Since the appearance of animals in the history of the earth, there have been five drastic species extinctions.

Quite a few researchers now see a sixth approaching: 38 percent of the net plant production in the biosphere is already in the service of human use.

Biodiversity is therefore in steep descent.

In order to put a stop to it, larger areas would have to be withdrawn from people.

A proposal to be discussed at a UN conference in Kunming, China at the end of April aims to place 30 percent of all land and sea areas on earth under nature protection.

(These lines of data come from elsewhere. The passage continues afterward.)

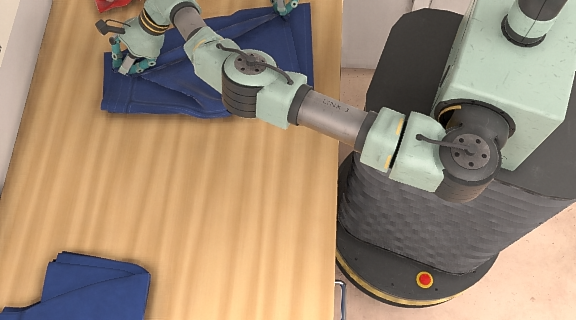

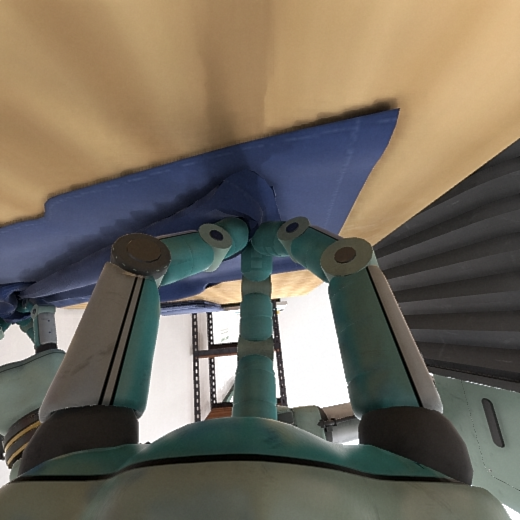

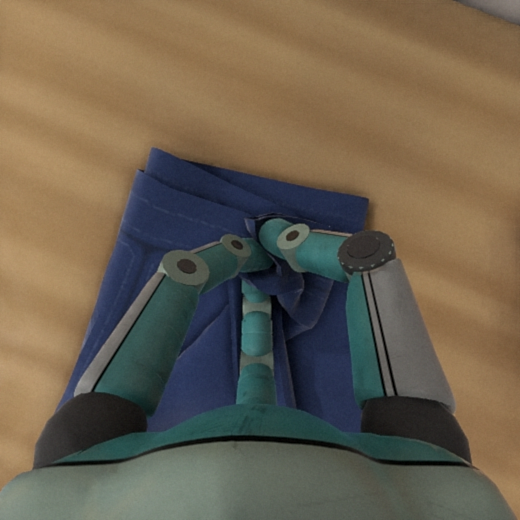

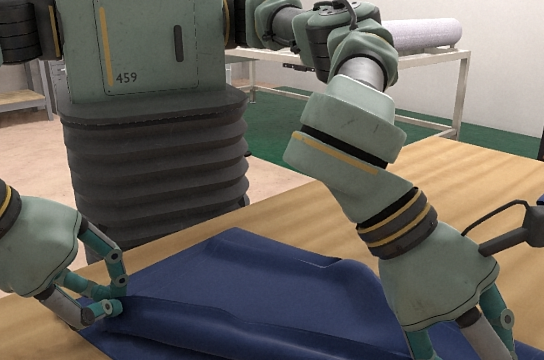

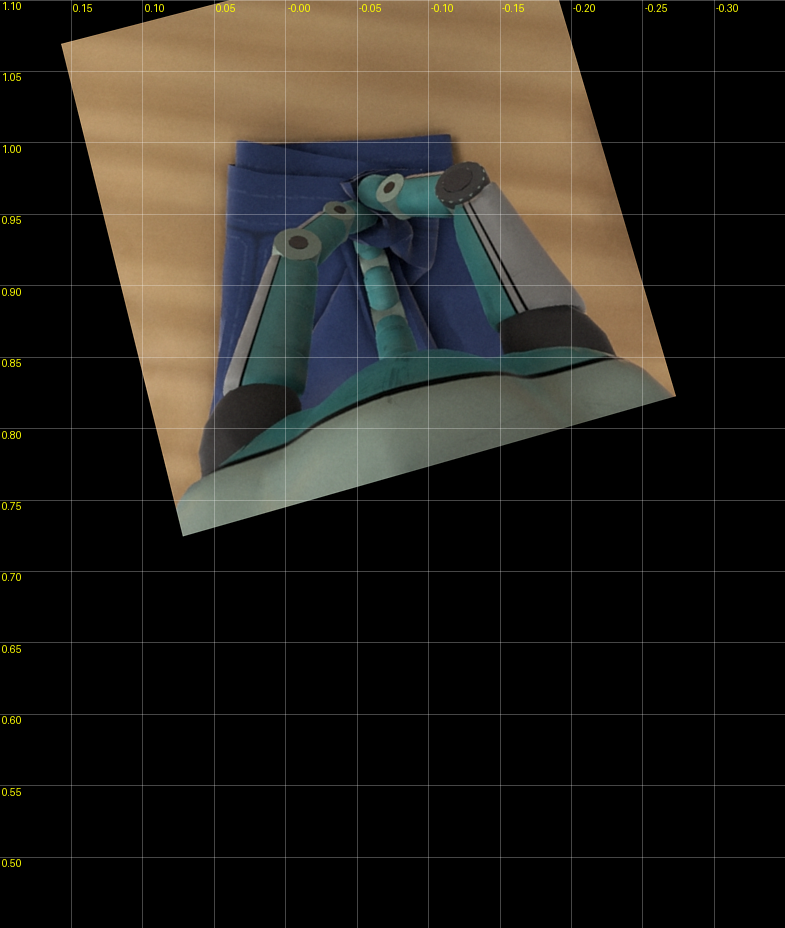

A research group led by Roslyn Henry from the University of Edinburgh has now calculated in

Nature Sustainability

what the associated renunciation of the use of land as agricultural land would mean for feeding the world population.

They believe that strict implementation of such plans would cost around 200,000 lives by 2040, mostly in sub-Saharan Africa and southern Asia.

Because it is precisely in the species-rich tropics that people can afford less of the more expensive, because scarce, foods, including purely plant-based ones.

It is not often that such conflicting goals are named so harshly.

One likes to imagine that everything will be fine with regard to the destruction of nature if global nutrition is only local, ecological and meatless.

However, one should perhaps get used to the idea that this is not enough.

If nature has more to lose in the poorer regions of the world, then the richer part must subsidize nature conservation there, also with food supplies and permanently, not as development aid.

The dependencies that this creates or perpetuates will be criticized.

But the dependencies are mutual.

Either way, we can't get out of the globalization thing.